Am I his type? Is this going to work out for me? Is he going to brush me aside? I don't. I think that type, if we're talking about that, once you've got your foot in the door, so many other things become more important than any sort of like quote unquote type.
Mm hmm. Okay, that's good to know. Can you just tell us as a guy, what was your experience like on dating apps? not great. and I, I had tried to, you know, the, the also I'll mention dating apps have changed a lot from when I was on the market.
But my experience was, like I said, I went on a lot of really bad first dates. There was a lot of people that I was like, oh, she's beautiful. Her profile's funny. There were things that were attractive. And I would write a message that I thought was thoughtful and evocative.
Nothing. Never hear back. Most of the people I would write would hear nothing back.
And sometimes you'd be talking to somebody and then they just disappear, know, the whole ghosting thing. And it's literally like, what did I, you know, I don't know what I said or did. They just are gone. I did make a few connections. I had a girlfriend for a little while that I met on the dating apps and made a couple other friendships.

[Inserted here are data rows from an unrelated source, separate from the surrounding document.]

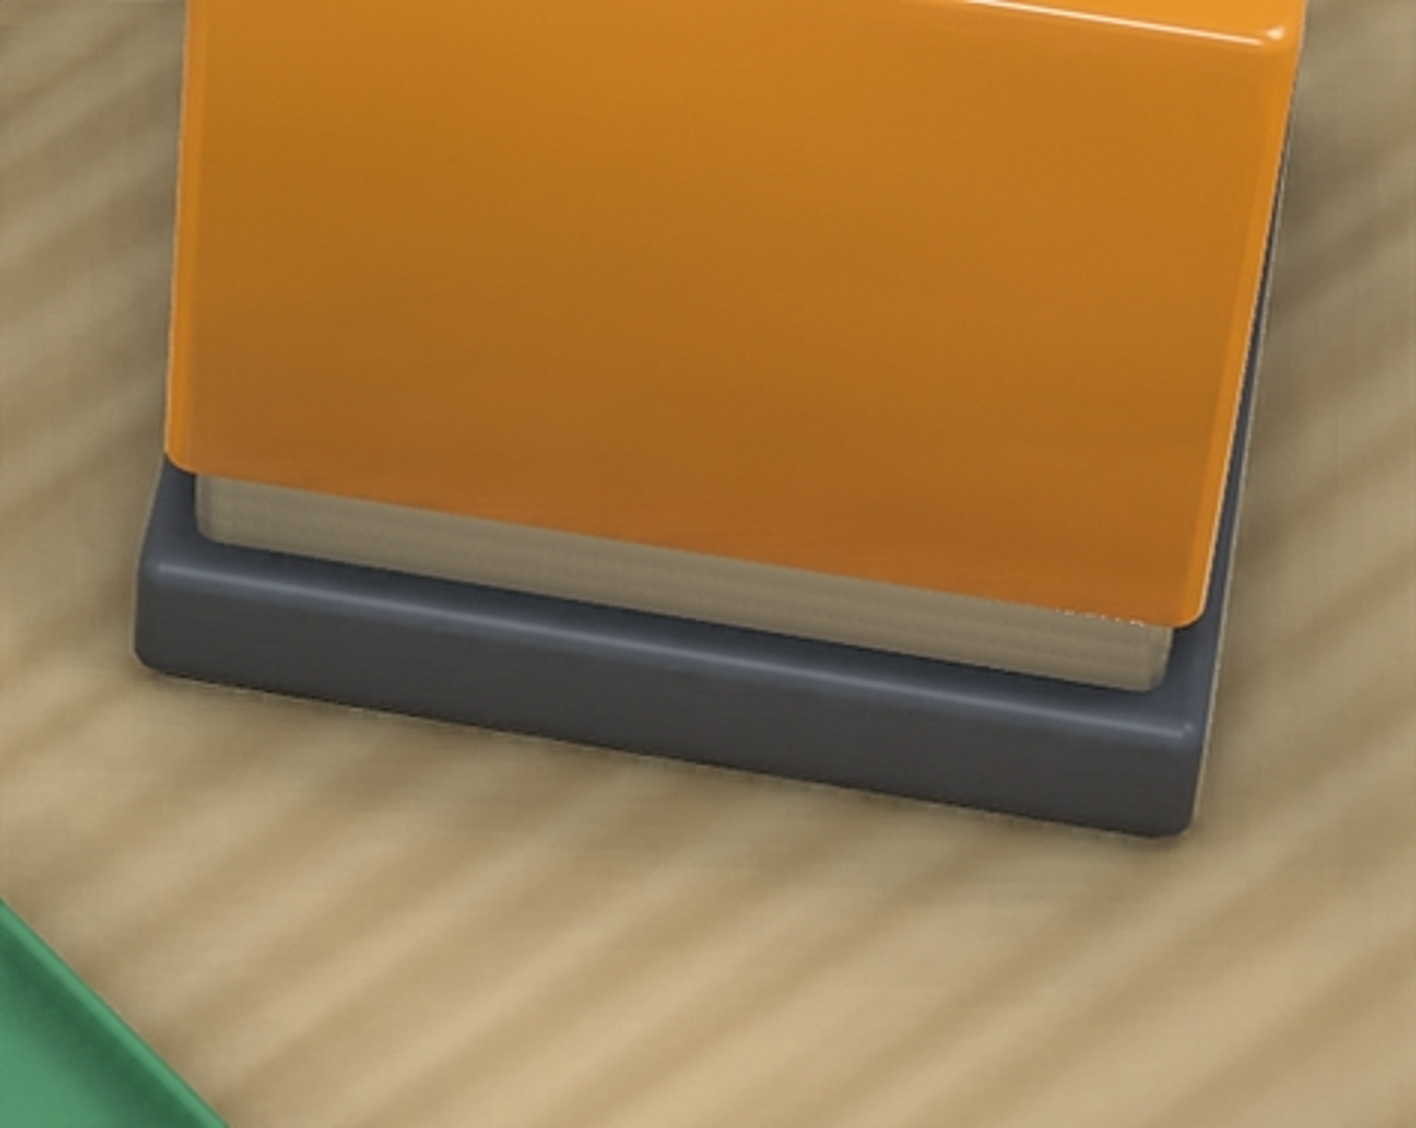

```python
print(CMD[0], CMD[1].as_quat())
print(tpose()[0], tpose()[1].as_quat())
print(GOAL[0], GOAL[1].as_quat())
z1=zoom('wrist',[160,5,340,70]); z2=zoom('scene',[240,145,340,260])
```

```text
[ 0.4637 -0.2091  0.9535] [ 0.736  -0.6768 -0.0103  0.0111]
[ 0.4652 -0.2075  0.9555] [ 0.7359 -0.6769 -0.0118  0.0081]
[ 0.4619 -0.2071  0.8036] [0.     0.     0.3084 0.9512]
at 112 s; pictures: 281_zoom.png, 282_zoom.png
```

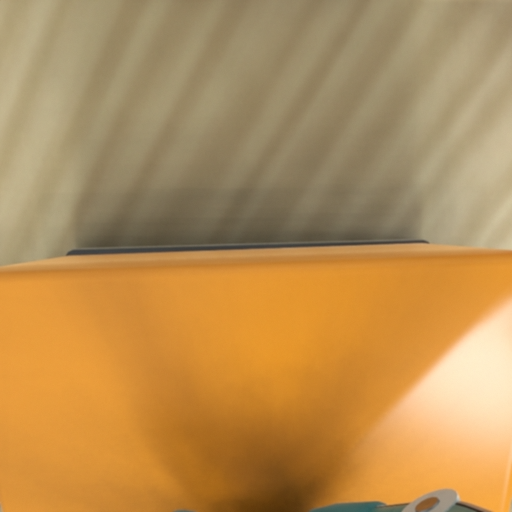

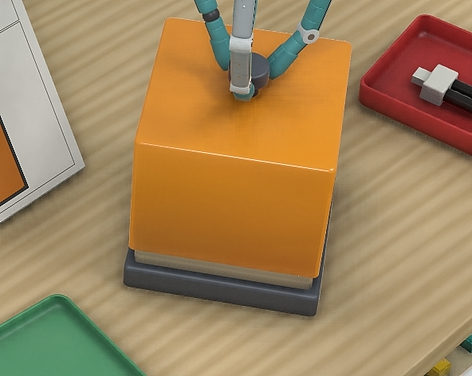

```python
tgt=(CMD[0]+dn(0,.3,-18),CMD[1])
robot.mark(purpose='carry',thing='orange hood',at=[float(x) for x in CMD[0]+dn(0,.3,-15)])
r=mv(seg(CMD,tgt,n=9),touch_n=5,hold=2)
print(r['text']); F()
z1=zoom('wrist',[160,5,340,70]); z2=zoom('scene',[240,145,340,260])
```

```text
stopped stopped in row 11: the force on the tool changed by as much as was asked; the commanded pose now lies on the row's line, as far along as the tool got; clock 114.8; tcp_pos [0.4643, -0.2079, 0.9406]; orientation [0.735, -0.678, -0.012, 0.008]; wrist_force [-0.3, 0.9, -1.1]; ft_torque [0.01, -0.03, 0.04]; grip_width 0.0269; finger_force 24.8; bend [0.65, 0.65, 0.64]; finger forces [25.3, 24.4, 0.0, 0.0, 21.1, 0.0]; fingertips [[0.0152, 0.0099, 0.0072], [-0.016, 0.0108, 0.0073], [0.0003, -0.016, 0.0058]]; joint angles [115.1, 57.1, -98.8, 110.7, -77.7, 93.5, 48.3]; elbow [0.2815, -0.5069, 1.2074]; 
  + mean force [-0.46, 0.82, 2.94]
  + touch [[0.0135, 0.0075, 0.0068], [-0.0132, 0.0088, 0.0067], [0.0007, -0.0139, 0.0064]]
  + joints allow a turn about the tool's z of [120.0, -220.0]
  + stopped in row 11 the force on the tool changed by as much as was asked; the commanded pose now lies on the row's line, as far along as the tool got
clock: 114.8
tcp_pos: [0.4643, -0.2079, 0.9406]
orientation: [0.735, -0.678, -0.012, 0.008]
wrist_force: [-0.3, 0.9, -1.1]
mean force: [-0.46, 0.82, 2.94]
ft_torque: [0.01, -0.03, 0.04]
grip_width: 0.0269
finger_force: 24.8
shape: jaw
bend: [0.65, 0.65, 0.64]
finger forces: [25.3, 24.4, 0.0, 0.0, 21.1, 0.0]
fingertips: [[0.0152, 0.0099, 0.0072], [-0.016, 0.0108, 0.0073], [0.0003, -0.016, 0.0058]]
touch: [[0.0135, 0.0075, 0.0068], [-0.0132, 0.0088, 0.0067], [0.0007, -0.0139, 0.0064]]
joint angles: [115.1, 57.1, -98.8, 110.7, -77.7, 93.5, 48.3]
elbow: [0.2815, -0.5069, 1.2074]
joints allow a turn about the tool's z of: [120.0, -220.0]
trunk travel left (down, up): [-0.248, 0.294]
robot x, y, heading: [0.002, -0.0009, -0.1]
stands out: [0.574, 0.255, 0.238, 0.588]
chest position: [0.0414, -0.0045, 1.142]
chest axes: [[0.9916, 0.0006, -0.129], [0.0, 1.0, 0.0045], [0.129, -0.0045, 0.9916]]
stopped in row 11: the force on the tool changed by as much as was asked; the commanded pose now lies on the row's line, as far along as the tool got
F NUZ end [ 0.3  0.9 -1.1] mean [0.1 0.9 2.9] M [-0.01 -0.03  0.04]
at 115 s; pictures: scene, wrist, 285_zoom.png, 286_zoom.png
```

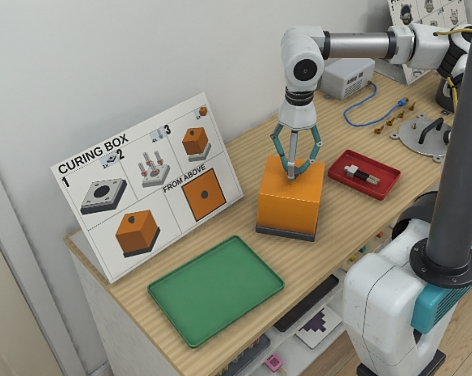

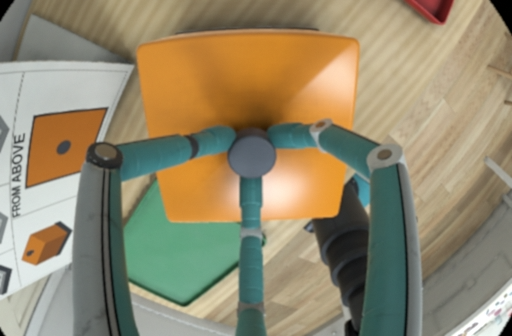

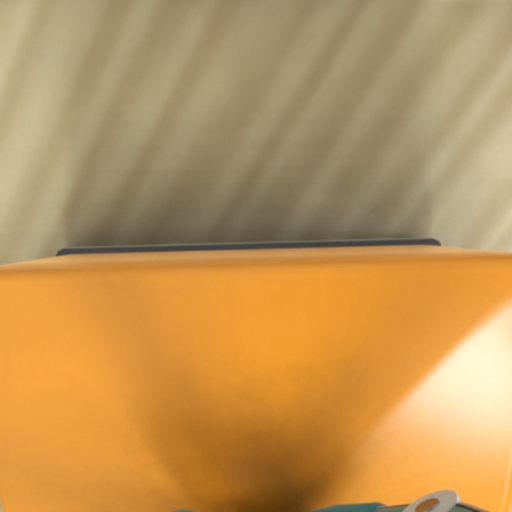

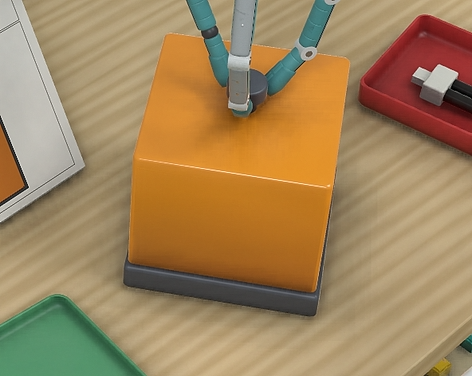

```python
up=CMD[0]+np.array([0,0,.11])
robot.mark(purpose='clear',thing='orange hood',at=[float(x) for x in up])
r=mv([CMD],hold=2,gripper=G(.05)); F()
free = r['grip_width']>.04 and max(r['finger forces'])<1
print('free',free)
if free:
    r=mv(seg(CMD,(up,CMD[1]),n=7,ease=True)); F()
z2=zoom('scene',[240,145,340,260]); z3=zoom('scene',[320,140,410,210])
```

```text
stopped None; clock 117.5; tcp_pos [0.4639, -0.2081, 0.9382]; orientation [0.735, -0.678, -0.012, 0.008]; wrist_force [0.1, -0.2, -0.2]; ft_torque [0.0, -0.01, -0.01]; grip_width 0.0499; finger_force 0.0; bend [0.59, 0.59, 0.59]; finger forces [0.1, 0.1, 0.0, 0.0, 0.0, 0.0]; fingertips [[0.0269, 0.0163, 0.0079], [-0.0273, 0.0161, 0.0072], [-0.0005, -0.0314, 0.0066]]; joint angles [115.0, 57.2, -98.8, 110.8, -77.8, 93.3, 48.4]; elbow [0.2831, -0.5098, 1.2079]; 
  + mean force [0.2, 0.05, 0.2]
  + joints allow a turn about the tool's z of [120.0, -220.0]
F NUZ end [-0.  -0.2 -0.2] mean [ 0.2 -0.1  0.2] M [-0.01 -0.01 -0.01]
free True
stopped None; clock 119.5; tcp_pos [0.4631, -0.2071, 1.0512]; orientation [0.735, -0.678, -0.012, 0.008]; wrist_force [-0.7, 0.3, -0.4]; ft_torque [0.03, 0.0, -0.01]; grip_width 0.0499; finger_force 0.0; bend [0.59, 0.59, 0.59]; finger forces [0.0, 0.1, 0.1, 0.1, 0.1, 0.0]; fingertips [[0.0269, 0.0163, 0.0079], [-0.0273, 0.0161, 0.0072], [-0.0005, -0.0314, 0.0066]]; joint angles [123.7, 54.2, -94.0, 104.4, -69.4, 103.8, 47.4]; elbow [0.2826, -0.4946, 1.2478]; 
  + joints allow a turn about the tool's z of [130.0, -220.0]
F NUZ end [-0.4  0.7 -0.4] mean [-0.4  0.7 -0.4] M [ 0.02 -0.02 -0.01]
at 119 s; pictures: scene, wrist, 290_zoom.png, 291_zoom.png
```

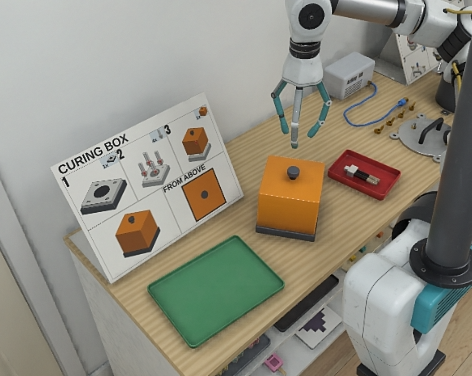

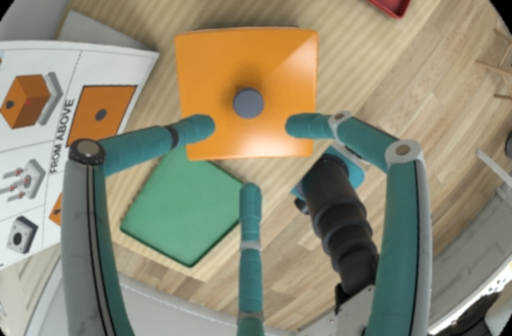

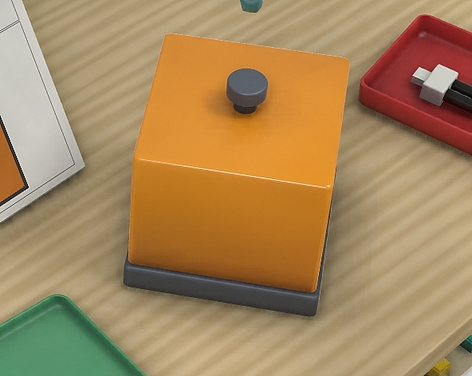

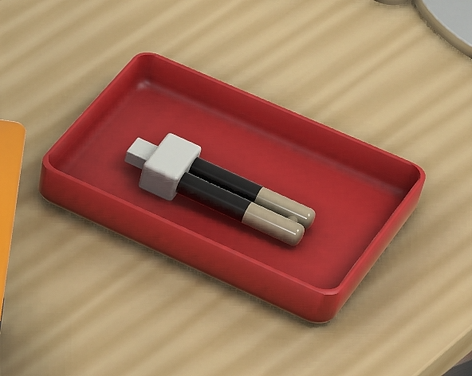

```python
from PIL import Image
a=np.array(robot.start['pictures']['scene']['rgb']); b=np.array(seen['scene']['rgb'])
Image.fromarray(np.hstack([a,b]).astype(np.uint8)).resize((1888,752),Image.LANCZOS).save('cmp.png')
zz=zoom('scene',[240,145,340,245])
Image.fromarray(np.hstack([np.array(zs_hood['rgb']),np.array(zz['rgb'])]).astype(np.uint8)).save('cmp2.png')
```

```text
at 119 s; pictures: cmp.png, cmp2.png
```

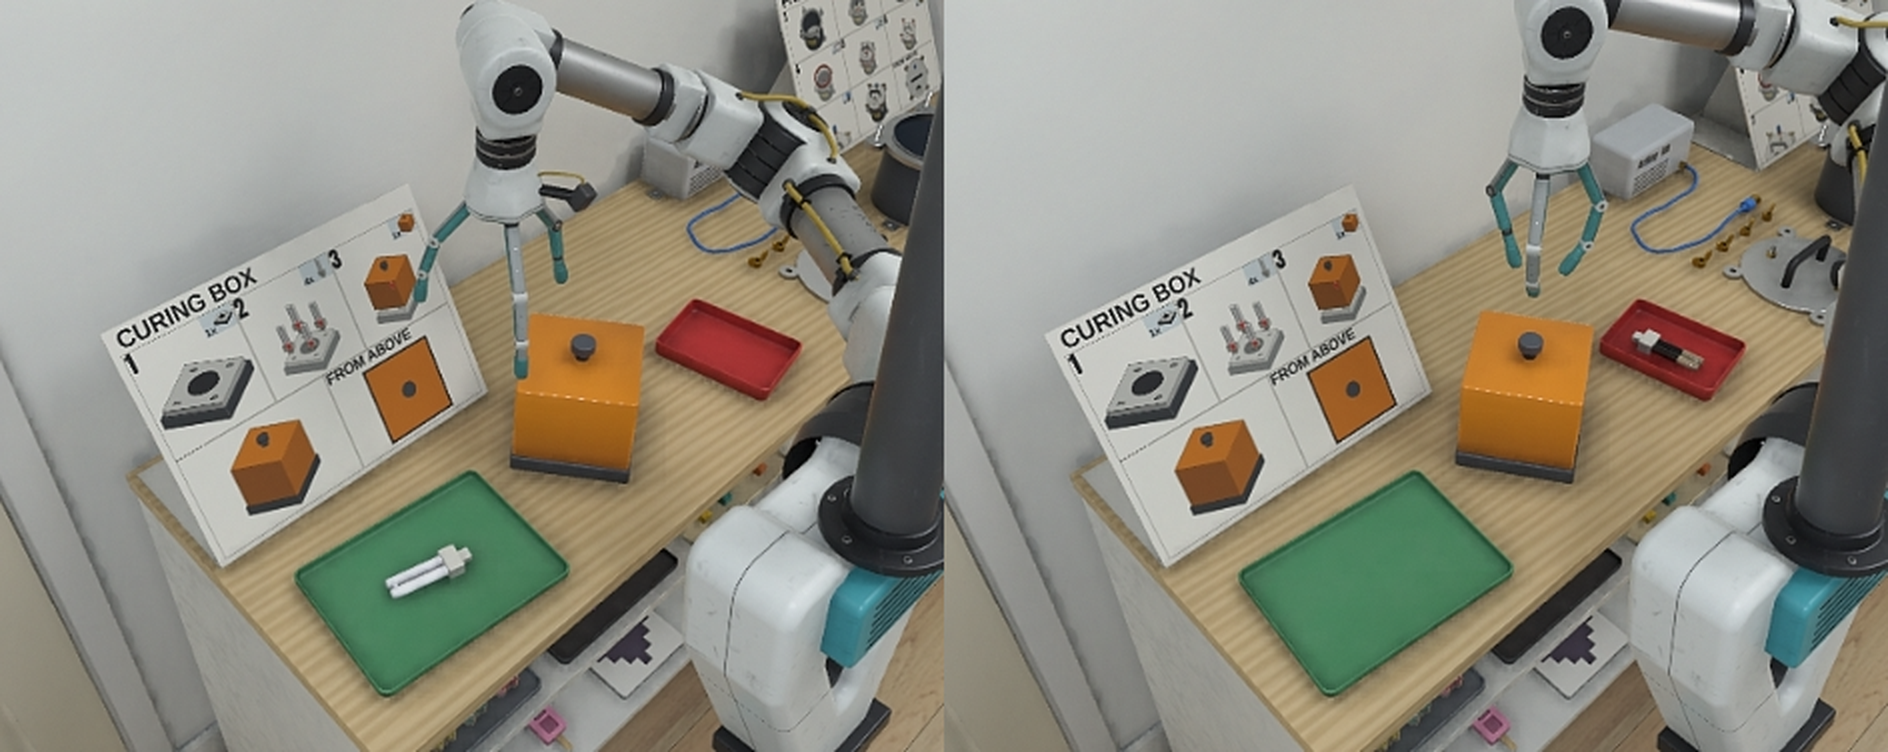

So it wasn't all doom and gloom and Michelle and I met, right? And that's like the ultimate payoff in the end. there was a lot of sending out, casting Annette into the void and not getting anything for it. But I also didn't have a dating coach.
You still have our original dating profiles framed in the kitchen. mean, you reading mine, you have recommendations for like, this could have been a lot improved.
I saw the profile and I was attracted to it. recently got hired from a dating app as a dating expert and I'm looking at current profiles today and I'm looking at them through the eyes of my clients.
And some of the profiles have very big plugs for their faith. Like they describe their faith as being the most important thing to them. They're looking for a woman of faith. And that's really present and predominant in their profiles. Also, a lot of them nowadays are starting, I'm starting to see a lot of professional photos. Like,
beautiful lighting, know, really excellent, high res visuals in the profile. And it's just really impactful. And I think that any guys listening today, like, I would do those two things for sure. If you want to make your profile say now if you want if you want to decrease your time on the apps.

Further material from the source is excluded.